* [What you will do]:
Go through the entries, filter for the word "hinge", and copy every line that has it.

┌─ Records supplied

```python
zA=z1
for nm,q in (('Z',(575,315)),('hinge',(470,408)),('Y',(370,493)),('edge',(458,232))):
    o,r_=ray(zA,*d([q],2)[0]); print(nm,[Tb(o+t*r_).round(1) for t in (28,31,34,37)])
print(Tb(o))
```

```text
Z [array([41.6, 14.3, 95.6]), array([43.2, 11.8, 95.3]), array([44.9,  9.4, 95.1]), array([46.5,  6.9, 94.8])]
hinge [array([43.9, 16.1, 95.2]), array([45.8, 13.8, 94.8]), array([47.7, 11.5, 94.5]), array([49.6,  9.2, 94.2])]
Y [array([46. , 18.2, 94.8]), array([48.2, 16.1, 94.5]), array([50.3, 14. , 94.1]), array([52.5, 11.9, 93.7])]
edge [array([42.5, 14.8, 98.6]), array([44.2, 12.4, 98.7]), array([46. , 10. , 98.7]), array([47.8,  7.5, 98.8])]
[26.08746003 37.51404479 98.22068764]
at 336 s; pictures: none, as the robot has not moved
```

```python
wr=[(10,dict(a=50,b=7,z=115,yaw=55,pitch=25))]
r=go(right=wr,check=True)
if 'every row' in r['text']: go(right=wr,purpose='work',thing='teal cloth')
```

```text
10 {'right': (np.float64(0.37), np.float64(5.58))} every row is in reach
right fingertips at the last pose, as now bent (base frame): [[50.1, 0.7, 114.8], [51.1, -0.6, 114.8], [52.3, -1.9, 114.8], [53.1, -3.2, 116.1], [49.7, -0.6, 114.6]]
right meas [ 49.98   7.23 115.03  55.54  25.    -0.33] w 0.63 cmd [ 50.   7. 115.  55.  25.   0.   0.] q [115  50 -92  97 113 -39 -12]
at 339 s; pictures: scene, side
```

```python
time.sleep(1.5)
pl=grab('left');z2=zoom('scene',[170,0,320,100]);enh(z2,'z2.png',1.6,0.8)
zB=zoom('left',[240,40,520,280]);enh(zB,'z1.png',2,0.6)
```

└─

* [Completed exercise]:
for nm,q in (('Z',(575,315)),('hinge',(470,408)),('Y',(370,493)),('edge',(458,232))):
hinge [array([43.9, 16.1, 95.2]), array([45.8, 13.8, 94.8]), array([47.7, 11.5, 94.5]), array([49.6,  9.2, 94.2])]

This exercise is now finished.